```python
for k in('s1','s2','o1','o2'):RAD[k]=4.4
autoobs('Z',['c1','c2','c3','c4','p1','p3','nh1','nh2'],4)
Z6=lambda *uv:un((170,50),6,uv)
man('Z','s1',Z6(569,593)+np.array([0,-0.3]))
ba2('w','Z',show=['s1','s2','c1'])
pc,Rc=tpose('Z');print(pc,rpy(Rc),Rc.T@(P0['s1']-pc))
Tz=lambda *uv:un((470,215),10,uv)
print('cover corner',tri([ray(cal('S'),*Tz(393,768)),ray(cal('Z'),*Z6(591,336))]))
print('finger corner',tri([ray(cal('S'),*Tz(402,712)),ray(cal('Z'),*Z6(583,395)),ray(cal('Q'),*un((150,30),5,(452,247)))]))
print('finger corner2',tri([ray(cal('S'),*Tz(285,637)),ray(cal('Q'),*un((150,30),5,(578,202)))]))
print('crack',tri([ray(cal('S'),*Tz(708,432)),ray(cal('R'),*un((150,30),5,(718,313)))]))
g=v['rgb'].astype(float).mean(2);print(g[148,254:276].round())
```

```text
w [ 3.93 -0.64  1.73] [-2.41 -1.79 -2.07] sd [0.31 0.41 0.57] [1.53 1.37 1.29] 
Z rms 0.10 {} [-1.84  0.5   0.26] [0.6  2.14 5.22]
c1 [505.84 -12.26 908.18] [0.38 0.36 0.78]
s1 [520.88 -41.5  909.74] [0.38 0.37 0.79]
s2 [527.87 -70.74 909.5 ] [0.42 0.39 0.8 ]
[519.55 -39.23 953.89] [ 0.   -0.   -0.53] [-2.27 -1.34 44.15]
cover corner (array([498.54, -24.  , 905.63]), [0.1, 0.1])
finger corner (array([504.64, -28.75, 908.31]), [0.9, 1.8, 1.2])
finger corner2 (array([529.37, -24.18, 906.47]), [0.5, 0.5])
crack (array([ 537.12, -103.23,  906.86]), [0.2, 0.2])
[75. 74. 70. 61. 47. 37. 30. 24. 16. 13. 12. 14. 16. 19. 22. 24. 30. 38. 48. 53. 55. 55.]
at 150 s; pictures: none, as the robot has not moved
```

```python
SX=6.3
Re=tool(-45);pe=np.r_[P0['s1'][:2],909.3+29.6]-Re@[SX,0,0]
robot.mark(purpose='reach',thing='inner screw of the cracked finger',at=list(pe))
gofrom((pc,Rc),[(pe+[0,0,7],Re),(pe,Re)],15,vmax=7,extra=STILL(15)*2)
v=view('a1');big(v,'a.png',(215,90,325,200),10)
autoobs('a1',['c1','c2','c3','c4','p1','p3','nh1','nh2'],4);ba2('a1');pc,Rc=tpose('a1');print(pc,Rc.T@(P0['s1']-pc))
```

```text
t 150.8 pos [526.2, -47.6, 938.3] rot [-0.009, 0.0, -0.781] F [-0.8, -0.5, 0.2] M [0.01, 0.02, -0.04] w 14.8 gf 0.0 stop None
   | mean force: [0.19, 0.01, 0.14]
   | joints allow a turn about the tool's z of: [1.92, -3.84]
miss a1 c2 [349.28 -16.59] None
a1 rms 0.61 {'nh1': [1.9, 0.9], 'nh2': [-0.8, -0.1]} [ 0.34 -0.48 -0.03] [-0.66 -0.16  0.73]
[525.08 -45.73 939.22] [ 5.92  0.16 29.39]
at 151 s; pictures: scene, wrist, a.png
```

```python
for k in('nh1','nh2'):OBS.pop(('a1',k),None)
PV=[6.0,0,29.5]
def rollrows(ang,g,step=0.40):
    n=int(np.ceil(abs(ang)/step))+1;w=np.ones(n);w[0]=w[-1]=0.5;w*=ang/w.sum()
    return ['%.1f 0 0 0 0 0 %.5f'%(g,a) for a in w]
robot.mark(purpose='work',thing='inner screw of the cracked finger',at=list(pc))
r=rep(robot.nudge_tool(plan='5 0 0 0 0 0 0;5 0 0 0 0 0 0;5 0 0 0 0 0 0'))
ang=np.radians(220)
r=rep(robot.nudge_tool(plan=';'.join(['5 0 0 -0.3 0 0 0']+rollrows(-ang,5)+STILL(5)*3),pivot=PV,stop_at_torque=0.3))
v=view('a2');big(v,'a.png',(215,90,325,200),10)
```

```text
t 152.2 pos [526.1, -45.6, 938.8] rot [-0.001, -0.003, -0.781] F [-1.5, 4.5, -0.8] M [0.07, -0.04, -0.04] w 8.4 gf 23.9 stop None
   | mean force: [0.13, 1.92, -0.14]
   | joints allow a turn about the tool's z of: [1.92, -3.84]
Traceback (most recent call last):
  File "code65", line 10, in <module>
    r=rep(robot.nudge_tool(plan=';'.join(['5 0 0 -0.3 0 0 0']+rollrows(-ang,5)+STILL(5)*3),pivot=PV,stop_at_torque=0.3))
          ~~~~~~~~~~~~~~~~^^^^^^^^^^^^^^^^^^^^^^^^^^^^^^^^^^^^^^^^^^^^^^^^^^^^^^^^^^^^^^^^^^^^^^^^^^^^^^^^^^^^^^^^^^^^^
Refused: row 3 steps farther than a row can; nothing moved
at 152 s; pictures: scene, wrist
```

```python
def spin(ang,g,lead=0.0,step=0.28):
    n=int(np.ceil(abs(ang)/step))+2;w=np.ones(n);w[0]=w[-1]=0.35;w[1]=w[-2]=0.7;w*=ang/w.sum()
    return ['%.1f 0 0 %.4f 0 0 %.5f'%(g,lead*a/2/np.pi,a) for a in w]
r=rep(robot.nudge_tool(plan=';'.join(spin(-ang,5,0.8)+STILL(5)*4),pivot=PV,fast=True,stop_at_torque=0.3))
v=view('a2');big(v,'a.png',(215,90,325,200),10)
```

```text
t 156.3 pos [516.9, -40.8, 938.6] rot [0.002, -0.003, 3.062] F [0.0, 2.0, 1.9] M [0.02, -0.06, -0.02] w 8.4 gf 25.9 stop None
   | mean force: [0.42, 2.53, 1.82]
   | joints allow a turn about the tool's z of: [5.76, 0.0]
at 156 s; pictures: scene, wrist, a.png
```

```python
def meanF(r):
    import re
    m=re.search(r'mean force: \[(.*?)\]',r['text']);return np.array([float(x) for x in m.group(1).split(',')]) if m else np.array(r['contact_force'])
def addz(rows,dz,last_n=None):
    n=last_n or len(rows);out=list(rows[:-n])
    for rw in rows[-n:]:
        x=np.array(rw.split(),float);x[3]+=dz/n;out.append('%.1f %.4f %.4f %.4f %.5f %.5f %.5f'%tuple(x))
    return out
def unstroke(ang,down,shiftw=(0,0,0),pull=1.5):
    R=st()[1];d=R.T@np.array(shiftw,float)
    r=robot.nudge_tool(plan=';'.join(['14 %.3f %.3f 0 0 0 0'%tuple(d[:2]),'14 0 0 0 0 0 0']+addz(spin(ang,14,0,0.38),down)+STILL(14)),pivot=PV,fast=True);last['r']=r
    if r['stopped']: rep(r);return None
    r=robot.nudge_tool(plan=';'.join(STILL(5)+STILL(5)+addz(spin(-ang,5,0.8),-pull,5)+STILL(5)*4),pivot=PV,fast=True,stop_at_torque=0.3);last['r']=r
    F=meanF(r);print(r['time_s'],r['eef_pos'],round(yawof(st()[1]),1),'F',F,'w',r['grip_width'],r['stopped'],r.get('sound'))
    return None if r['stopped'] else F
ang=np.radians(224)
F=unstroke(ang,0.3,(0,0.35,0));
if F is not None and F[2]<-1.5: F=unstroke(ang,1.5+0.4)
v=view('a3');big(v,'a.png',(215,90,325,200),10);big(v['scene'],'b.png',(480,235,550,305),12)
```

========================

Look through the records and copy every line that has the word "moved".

at 150 s; pictures: none, as the robot has not moved
Refused: row 3 steps farther than a row can; nothing moved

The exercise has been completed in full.